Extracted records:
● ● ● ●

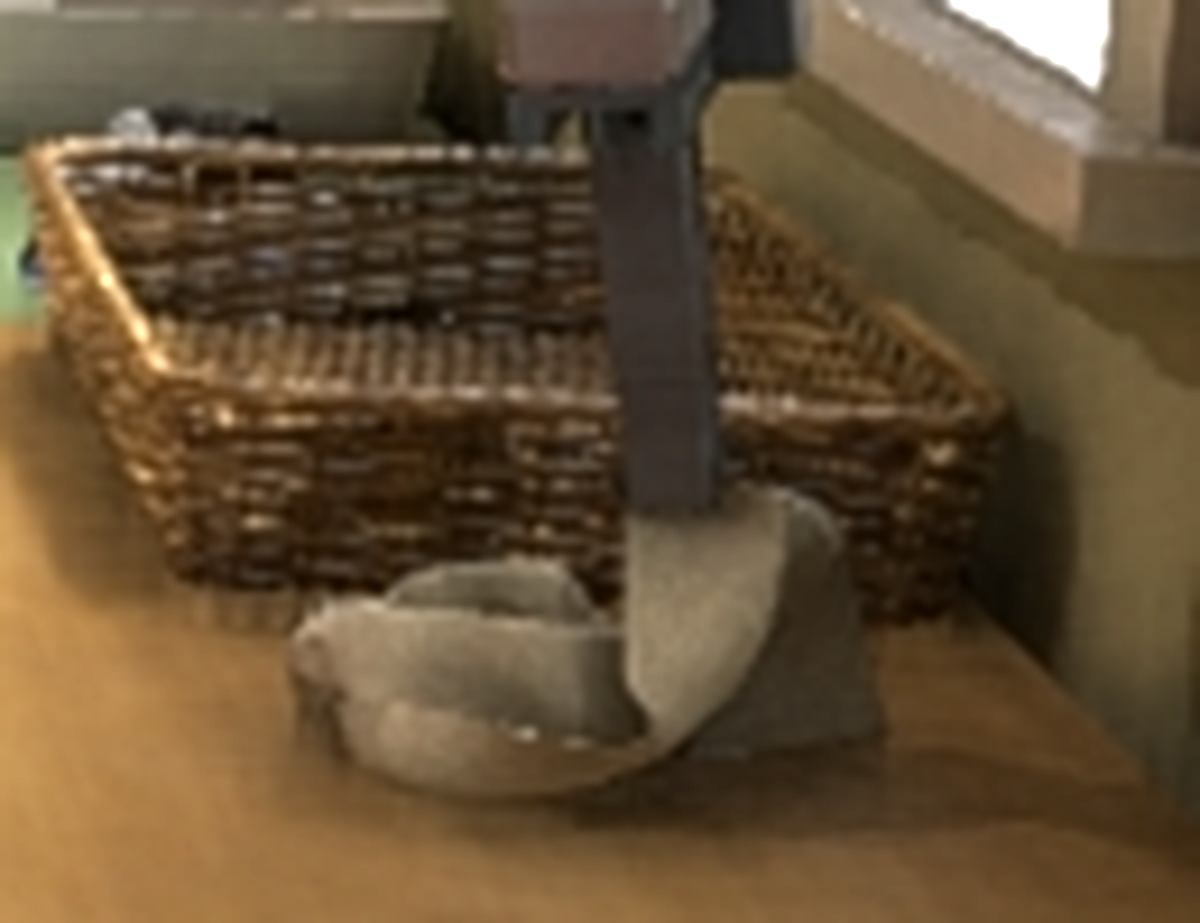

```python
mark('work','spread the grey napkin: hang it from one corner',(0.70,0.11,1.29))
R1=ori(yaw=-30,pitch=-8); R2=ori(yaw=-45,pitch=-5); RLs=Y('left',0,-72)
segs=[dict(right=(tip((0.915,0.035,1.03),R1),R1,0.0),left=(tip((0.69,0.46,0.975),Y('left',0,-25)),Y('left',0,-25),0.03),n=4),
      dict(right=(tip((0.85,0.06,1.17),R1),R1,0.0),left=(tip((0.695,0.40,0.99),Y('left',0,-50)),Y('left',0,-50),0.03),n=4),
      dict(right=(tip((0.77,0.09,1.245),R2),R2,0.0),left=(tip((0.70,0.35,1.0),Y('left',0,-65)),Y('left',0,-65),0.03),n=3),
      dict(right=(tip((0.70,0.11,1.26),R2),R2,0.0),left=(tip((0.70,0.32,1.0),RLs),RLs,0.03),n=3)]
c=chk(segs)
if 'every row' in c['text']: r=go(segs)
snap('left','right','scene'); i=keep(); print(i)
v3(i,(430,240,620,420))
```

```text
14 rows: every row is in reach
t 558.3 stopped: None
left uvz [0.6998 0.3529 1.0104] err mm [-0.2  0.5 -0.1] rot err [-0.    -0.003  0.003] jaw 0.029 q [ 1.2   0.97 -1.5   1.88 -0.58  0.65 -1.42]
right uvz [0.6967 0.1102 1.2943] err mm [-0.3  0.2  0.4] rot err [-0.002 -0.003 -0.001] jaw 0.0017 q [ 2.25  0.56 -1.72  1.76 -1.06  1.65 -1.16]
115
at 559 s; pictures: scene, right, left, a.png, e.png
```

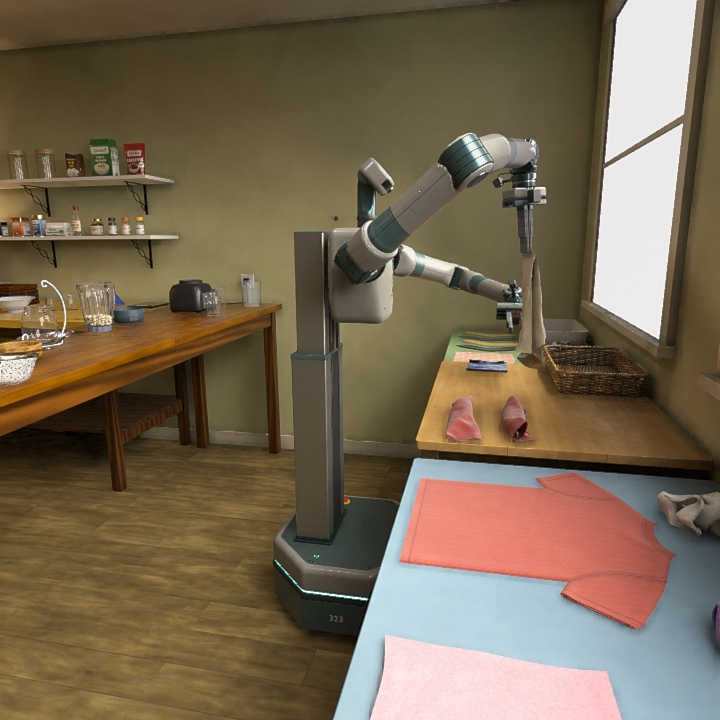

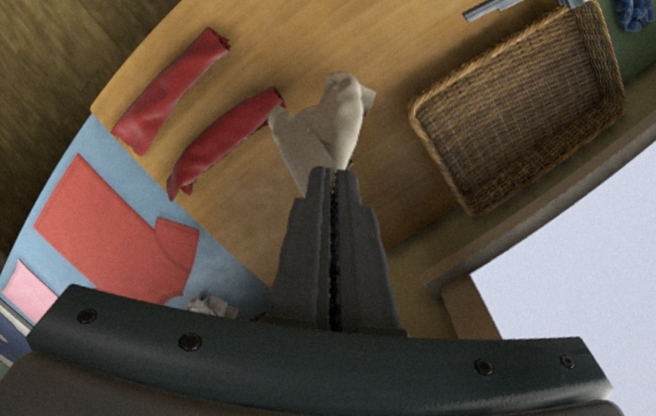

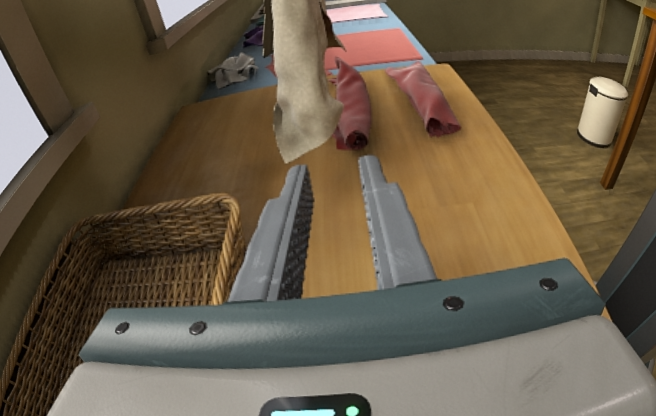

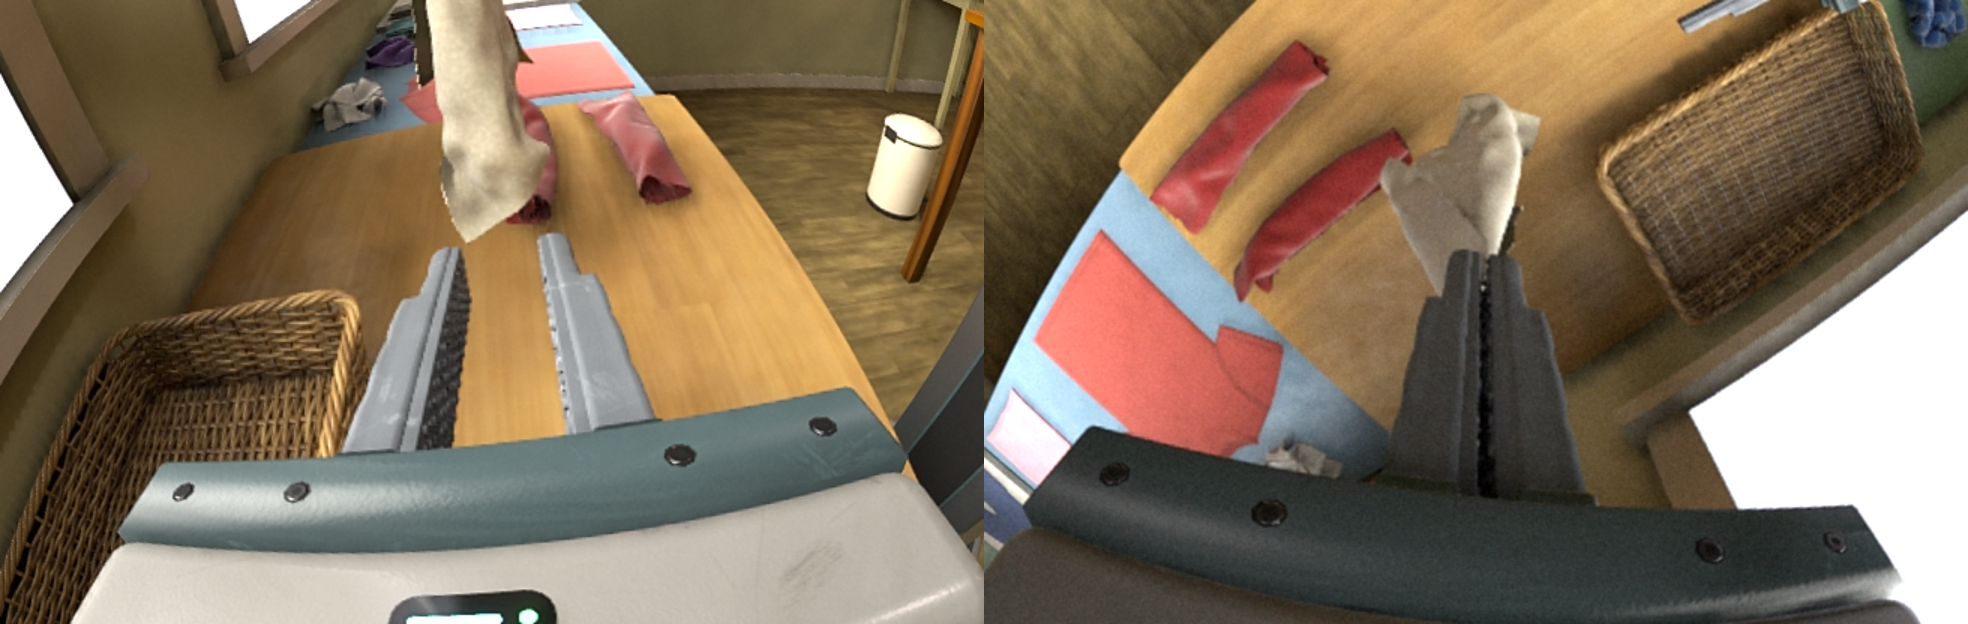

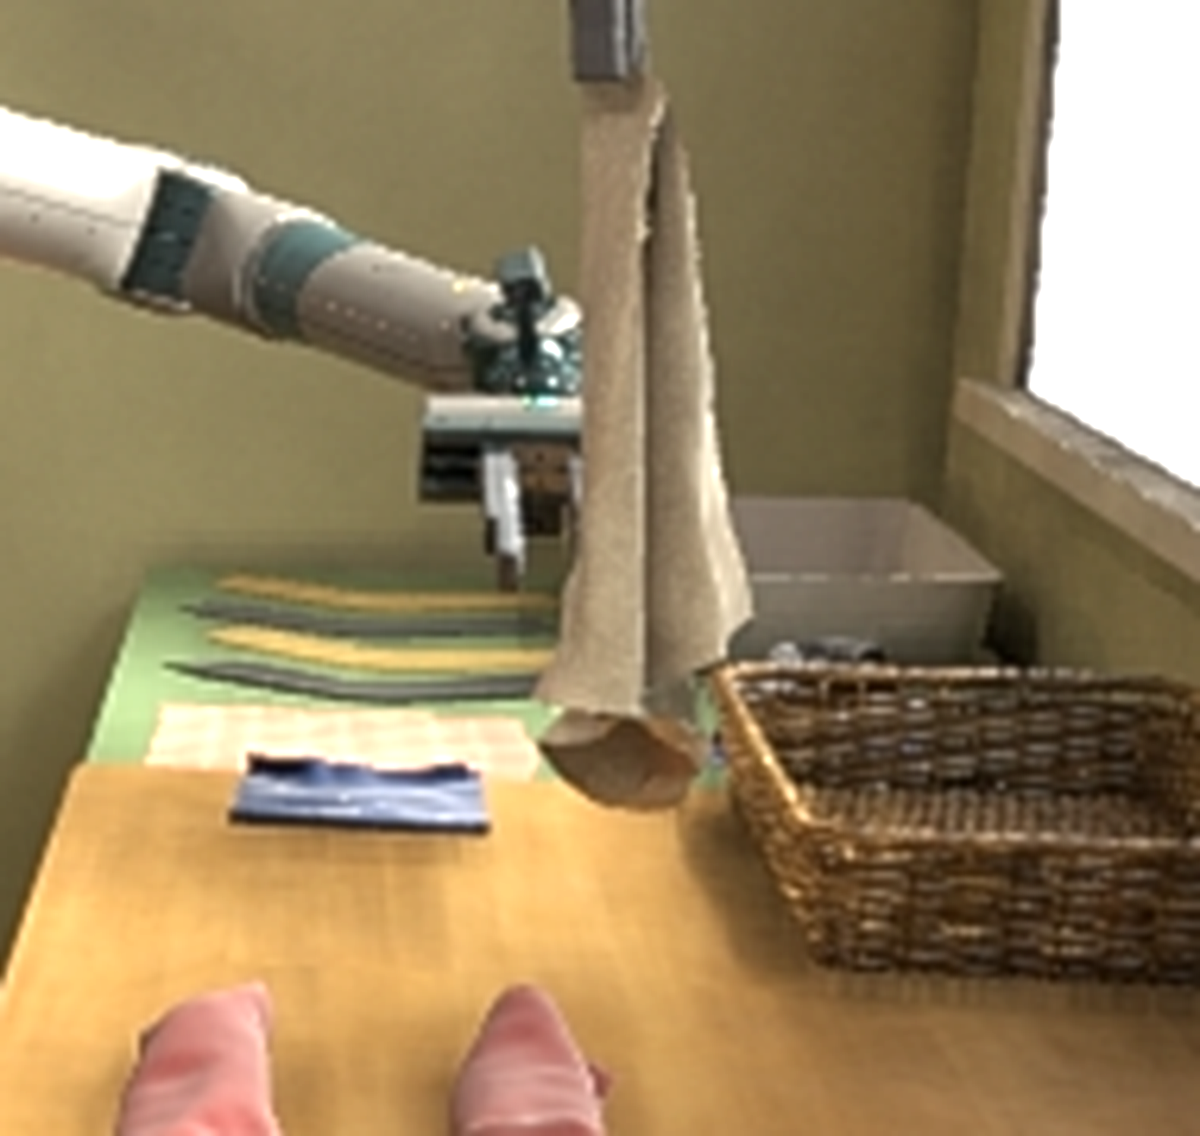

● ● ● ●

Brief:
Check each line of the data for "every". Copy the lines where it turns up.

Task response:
if 'every row' in c['text']: r=go(segs)
14 rows: every row is in reach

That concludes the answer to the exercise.